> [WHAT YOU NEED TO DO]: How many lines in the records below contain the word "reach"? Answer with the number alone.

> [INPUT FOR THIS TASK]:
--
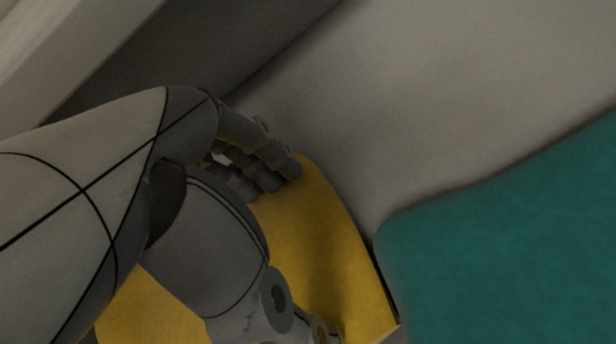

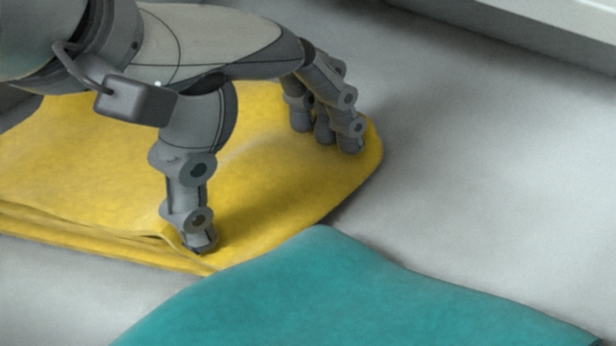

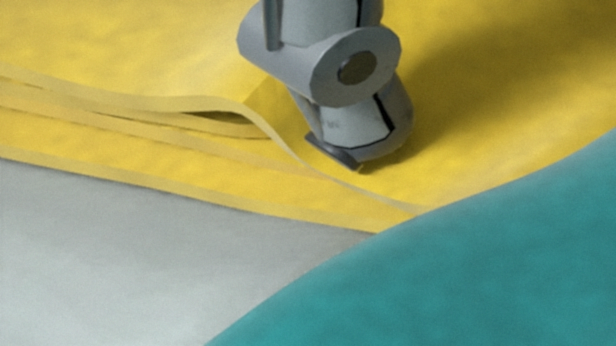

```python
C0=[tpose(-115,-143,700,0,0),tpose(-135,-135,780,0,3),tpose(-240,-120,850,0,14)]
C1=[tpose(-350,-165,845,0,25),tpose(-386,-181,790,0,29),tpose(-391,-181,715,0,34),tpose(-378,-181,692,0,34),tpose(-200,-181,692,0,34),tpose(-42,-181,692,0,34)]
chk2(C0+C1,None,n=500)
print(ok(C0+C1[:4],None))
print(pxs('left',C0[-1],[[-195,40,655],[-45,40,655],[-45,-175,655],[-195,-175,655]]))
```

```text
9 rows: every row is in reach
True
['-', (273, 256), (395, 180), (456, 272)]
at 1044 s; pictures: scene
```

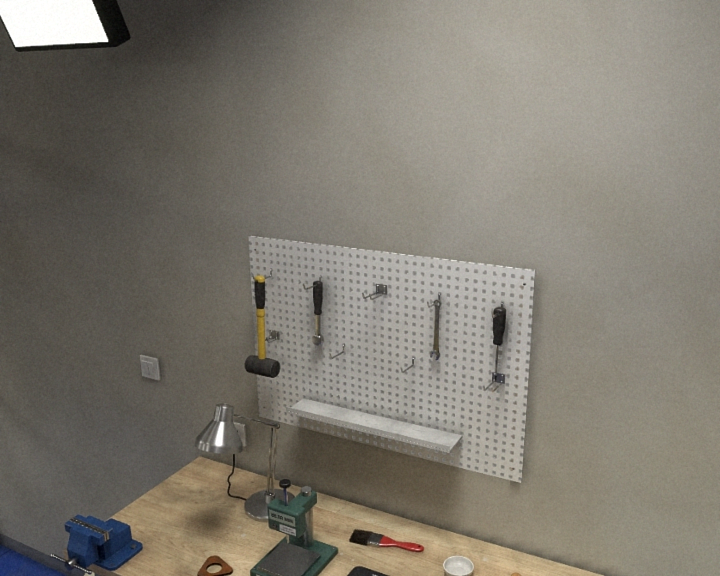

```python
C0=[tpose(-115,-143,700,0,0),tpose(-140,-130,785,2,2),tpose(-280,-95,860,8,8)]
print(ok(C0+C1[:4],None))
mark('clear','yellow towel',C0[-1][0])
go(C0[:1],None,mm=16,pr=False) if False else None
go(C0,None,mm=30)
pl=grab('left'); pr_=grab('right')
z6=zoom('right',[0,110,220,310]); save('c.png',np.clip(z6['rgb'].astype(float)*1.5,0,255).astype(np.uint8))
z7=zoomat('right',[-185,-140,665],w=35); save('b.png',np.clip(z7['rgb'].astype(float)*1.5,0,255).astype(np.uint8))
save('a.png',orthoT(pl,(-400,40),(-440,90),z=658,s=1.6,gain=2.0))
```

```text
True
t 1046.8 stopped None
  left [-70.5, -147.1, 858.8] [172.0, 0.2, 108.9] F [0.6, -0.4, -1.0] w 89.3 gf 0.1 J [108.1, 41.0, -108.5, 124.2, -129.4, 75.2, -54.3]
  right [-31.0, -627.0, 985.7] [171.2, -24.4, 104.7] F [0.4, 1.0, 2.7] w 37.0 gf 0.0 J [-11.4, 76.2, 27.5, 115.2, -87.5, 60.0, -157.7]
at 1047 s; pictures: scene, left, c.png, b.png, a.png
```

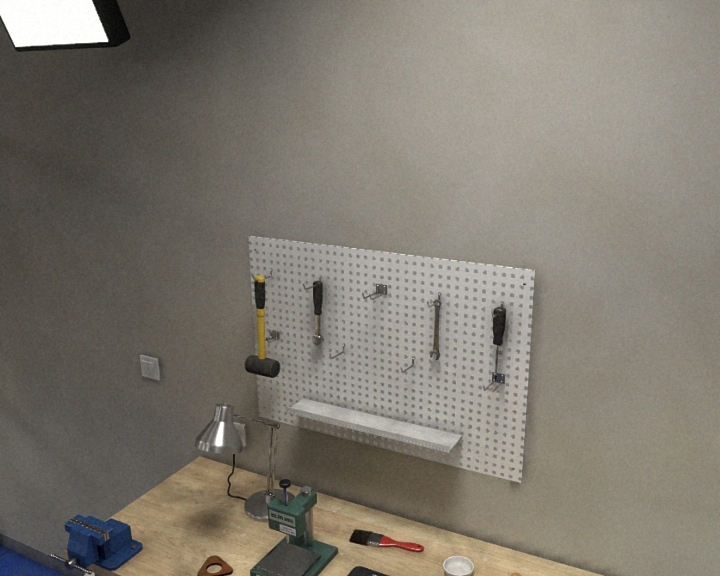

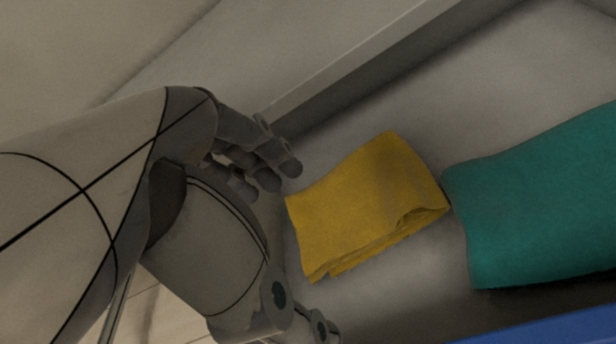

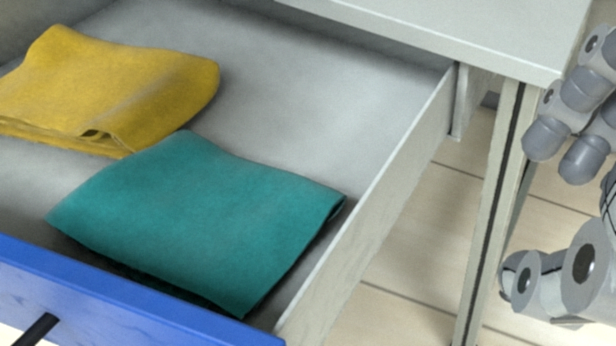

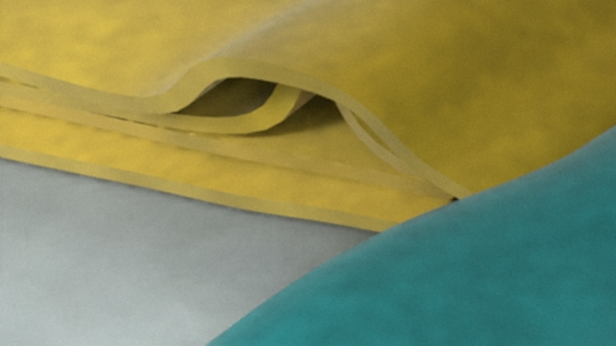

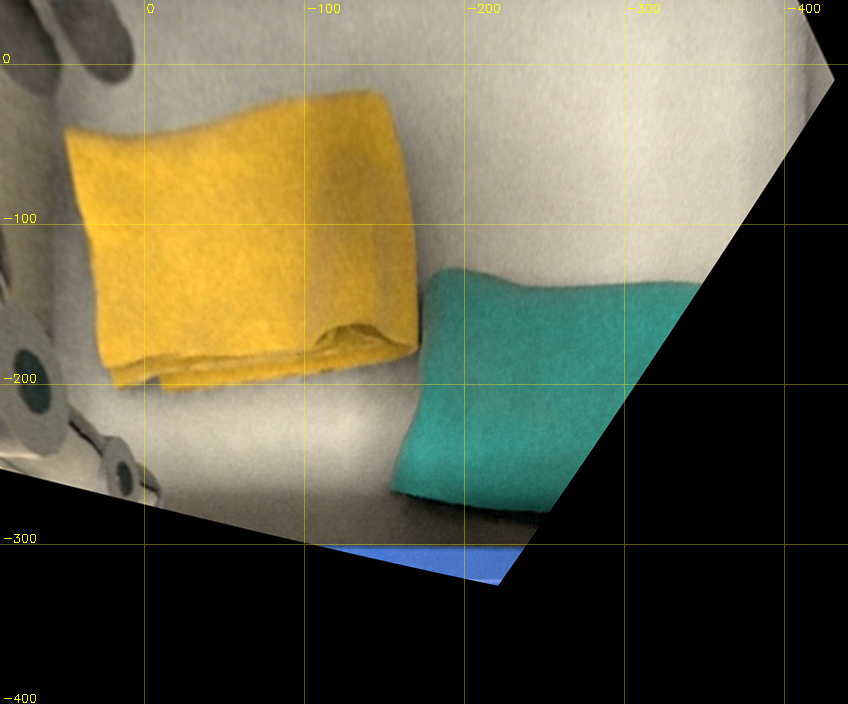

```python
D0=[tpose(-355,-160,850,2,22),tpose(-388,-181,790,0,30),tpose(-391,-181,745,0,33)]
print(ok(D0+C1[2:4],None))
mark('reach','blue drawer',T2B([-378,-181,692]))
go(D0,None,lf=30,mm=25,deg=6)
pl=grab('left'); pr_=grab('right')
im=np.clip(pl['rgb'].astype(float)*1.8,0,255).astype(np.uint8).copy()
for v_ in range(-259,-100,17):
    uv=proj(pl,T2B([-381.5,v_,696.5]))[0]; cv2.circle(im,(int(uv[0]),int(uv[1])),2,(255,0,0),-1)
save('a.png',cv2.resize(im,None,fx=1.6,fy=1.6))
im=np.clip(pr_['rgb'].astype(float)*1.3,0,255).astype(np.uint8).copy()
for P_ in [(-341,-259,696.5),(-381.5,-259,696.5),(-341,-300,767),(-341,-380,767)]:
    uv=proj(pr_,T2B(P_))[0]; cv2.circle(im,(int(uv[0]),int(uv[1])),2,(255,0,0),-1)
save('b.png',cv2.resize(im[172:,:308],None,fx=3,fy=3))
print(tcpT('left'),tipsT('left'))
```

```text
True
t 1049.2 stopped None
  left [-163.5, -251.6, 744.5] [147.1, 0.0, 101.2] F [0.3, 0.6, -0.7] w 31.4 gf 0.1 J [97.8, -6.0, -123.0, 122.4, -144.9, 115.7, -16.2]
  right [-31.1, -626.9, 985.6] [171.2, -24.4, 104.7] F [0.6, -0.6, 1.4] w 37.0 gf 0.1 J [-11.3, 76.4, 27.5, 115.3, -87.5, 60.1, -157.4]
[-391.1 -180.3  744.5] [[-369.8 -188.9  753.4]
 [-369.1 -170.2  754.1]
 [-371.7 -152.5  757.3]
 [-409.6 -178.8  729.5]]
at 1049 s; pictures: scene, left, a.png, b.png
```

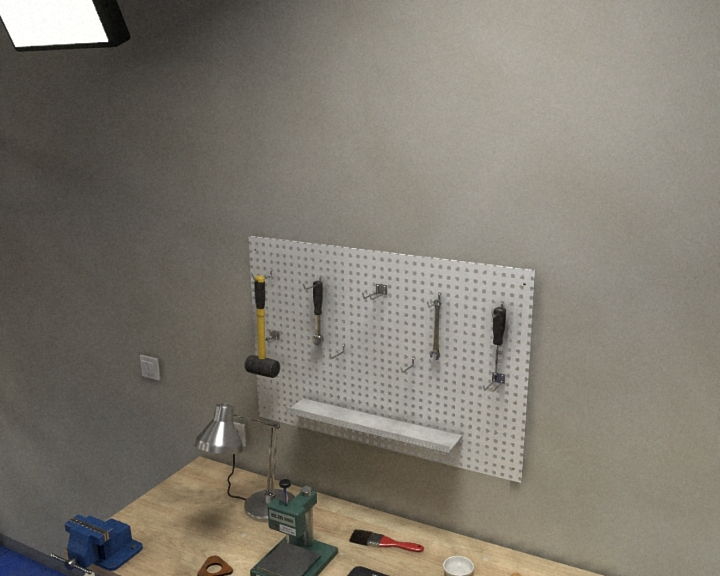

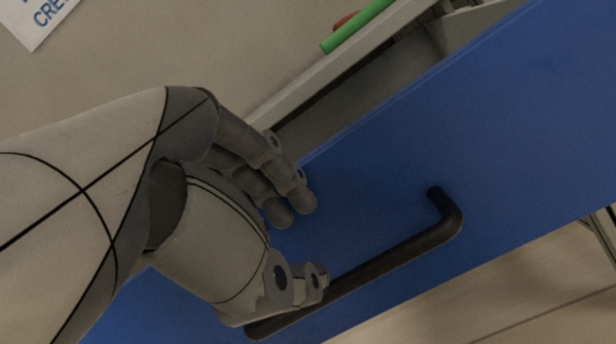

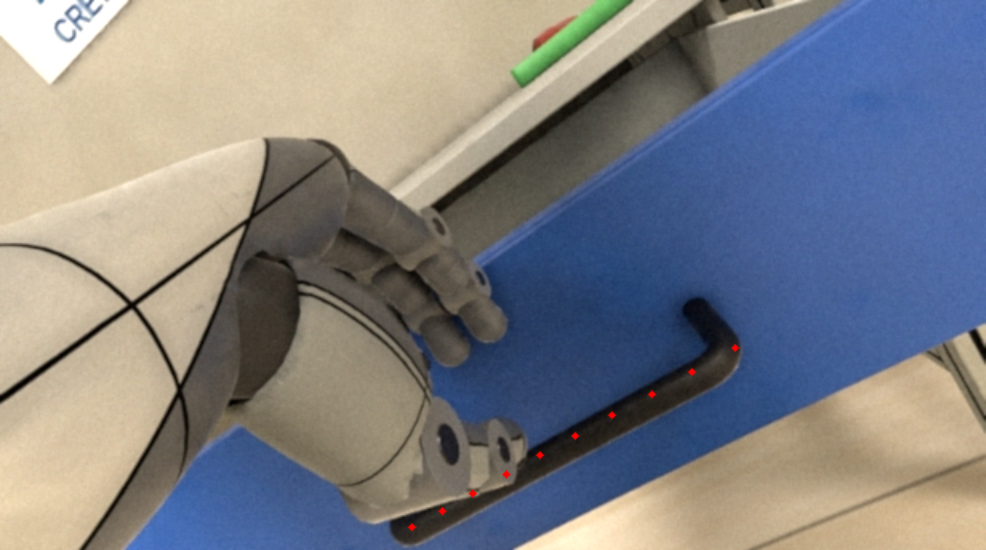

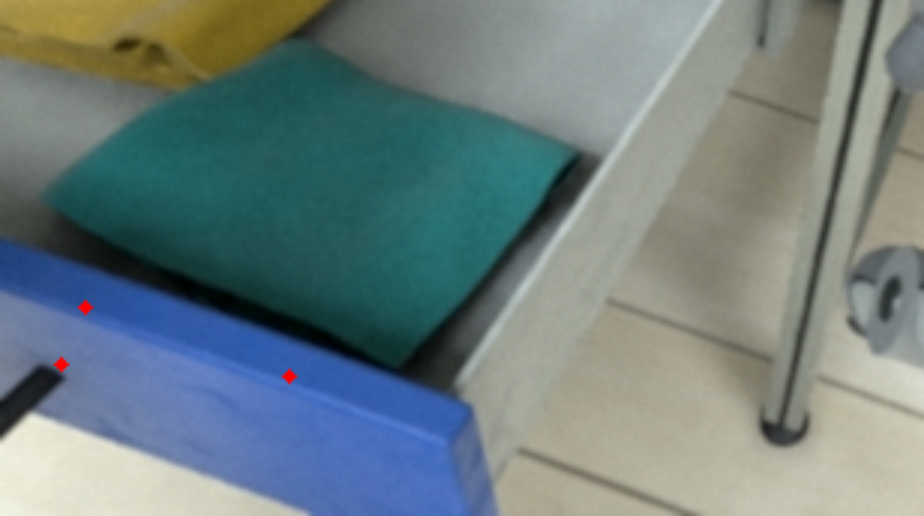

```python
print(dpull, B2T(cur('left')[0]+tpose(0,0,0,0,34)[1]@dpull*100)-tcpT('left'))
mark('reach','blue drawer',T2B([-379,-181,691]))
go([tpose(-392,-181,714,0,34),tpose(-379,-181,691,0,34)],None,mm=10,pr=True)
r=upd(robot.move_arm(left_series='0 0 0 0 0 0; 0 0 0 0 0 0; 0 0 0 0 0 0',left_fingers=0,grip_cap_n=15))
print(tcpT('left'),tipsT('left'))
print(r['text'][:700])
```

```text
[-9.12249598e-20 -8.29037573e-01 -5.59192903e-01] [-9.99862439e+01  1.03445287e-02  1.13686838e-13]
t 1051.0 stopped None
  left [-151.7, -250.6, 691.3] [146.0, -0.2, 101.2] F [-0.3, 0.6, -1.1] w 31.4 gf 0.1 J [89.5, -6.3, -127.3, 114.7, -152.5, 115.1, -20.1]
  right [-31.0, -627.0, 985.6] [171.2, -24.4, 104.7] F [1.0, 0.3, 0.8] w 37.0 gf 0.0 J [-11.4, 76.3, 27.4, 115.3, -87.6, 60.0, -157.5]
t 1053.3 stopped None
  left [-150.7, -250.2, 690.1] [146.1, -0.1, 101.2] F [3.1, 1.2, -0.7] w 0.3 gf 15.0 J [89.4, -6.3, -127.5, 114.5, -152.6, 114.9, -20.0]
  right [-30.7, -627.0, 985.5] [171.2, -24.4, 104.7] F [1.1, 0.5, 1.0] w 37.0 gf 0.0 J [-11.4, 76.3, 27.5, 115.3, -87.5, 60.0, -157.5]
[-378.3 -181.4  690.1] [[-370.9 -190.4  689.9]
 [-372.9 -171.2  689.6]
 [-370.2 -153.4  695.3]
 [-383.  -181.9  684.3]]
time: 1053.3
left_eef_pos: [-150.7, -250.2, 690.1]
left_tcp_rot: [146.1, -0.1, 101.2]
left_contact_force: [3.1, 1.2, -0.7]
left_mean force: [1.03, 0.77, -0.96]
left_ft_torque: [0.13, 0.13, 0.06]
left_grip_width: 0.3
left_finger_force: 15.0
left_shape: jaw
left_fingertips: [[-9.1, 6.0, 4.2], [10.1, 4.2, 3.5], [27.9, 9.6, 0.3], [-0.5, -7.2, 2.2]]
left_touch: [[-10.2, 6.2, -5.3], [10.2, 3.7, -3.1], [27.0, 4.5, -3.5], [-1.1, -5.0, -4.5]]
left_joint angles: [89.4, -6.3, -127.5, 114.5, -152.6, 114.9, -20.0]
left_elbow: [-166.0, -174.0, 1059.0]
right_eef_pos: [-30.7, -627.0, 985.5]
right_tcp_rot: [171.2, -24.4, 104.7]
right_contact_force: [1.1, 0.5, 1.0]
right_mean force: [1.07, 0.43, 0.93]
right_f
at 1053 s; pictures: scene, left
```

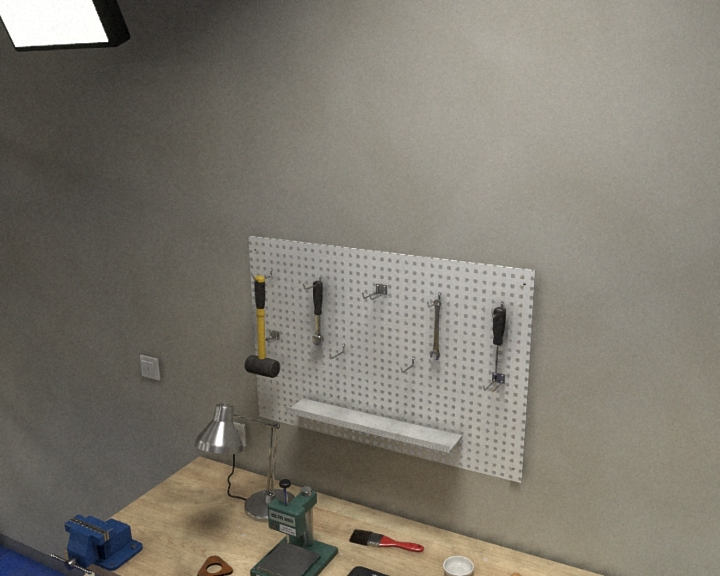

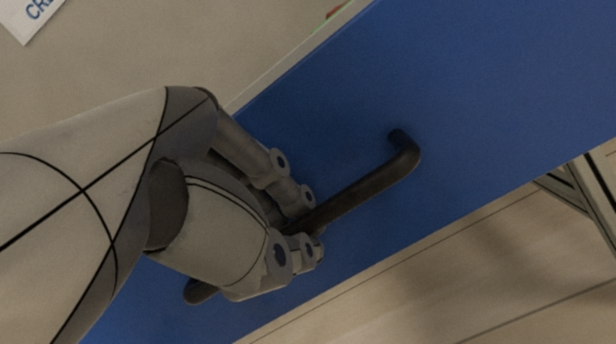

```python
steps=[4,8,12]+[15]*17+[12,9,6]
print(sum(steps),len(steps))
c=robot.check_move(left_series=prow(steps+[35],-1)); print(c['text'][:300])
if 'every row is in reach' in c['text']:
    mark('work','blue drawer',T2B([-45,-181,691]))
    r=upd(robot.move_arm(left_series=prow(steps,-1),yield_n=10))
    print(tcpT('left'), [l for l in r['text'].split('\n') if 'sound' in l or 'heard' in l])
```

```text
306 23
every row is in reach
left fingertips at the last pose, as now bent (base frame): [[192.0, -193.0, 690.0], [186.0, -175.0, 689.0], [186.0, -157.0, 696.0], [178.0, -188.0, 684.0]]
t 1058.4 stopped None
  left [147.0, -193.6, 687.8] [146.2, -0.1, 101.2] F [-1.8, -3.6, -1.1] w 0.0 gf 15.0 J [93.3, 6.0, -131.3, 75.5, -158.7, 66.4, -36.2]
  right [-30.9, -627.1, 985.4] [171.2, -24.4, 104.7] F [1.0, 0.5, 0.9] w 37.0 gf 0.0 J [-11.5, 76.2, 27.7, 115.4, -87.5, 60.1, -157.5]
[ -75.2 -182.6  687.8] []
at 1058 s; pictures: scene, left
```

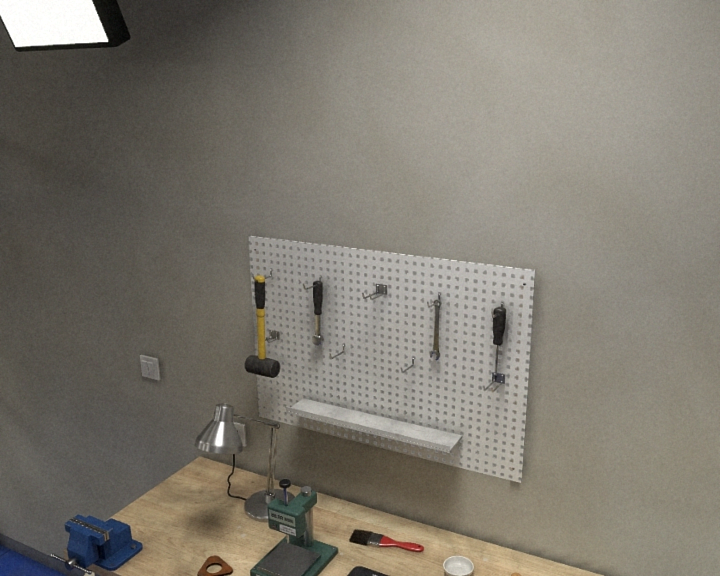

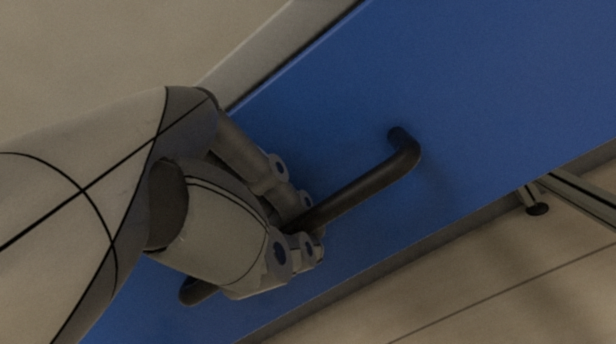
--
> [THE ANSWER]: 5